Who Loves Cycling the Most in Australia ?
By Emma Chu
Australians love sports and outdoor activities, and cycling is always a popular choice. The report “Australia’s Top 20 Sports and Physical Activities” published in April 2019 by Sport Australia showed that cycling ranked no. 5. In another survey “2019 Australian Cycling Participation”, which was published in September, it was estimated there are around 3.43 million Australians riding in a typical week and 8.39 million in the past year. Bicycles are a common fixture in Australian households, with 57.2% of households owning at least one bicycle, and the majority of those households owning three or more.
Do you know who loves cycling the most in Australia, though? The answer is not young people or high school students but 40+ middle aged males! This group is known as MAMILs (Middle-aged man in lycra). The profile by gender and age of the cycling population aged 15+ showed that males aged 35+ contributed 50% while females aged 35 to 54 contributed 20%. Based on age, young people aged 15 to 24 made up just 8% of the cycling population, people aged 25 to 34 only 15% while people aged 35 to 54 contributed almost 50%.
In terms of the motivation to participate in cycling, some people use a bicycle as transportation to go to work, go to school or to go shopping, while others are motivated to improve physical health or fitness. Some people participate in cycling for fun or enjoyment while some use it to make a living, such as food delivery services. If you tried to guess what the top motivation is, it wouldn’t be hard to get the right answer, because we all know Australians love sports. Despite gender, the top motivation to participate in cycling is physical health or fitness. Among all age groups, except high school students aged 15 to 17 who ride a bicycle for fun or enjoyment, the primary motivation is physical health or fitness, followed by a way of getting around.

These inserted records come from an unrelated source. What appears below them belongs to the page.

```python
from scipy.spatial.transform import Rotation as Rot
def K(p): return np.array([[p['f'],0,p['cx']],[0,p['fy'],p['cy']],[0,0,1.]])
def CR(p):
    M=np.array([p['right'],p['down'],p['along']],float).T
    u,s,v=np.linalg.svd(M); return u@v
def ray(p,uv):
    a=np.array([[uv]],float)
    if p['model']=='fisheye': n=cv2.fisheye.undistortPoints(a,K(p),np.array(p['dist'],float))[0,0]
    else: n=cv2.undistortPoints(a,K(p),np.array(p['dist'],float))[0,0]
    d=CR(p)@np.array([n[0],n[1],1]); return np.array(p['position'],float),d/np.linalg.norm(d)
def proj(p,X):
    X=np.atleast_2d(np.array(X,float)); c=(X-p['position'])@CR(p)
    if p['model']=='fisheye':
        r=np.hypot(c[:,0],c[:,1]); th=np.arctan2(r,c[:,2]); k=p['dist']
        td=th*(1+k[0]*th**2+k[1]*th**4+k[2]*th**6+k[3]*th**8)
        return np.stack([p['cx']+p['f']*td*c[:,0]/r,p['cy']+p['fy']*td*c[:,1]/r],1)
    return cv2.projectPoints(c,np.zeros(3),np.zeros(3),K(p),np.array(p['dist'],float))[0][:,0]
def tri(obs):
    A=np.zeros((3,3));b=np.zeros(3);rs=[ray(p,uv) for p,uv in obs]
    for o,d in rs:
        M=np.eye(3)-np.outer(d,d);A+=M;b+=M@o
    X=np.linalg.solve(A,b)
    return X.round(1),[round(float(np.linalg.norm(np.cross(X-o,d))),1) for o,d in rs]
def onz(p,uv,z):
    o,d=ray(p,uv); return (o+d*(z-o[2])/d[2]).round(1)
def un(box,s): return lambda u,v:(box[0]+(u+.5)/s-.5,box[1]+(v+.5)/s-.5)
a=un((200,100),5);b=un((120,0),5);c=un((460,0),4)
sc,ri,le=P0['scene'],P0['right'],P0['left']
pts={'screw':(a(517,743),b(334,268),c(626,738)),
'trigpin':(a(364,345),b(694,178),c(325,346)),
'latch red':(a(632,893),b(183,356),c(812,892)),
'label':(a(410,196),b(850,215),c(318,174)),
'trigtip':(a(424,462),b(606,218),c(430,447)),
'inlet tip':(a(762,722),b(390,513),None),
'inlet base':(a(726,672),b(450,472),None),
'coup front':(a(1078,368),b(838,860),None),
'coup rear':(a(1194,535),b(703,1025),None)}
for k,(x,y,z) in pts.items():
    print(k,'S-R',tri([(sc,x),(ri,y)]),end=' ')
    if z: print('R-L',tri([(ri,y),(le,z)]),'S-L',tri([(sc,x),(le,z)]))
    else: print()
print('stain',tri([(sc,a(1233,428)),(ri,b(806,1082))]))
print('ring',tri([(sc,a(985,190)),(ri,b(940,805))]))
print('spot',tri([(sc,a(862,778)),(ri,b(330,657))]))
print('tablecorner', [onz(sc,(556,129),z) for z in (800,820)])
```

For the participation levels, the median annual frequency was 52 times which is equal to once per week. The average annual frequency was 105 times which is equal to twice per week. In terms of duration of participation, the median duration was 60 minutes while the average duration was 91 minutes. Based on these numbers, Australian cyclists on average would ride a bicycle twice per week for one and half hours each time. We can assume that those middle aged men who are keen on cycling would have higher participation levels for frequency and/or duration. As a result, it’s very common to see middle age male cyclists on the road in Australia.
The “2019 Australian Cycling Participation” wasn’t all good news, however. This survey, which has been repeated biennially since March/April 2011, showed that over the eight years between 2011 and 2019 the cycling participation rate appeared to have declined steadily. Although cycling participation among those aged 30 and above has been relatively stable or increased, it appeared that young people, teenagers and children aged under 30 were responsible for the overall decline. This is a warning sign for the future of cycling in Australia.
To promote cycling and educate young people, Bicycle Network, the biggest bike riding organization in Australia, delivered a nationwide program “Ride2School Day” that encourages students to get physically active on their journey to school. To do this, they work with schools, students, parents and local government to cultivate active and healthy school communities. It is held annually in March. In 2019, more than 900 schools and around 370,000 students participated. Held annually in October, national “Ride2Work Day” is Australia’s largest celebration of commuter riding. Working together with companies and local governments, the main objective of the day is to normalize the idea of riding to work.
If the efforts to promote and encourage young people and children to ride a bicycle work, hopefully we can expect to see not only many middle age male cyclists on the road but also more and more young guns and girls riding a bike in Australia in the near future.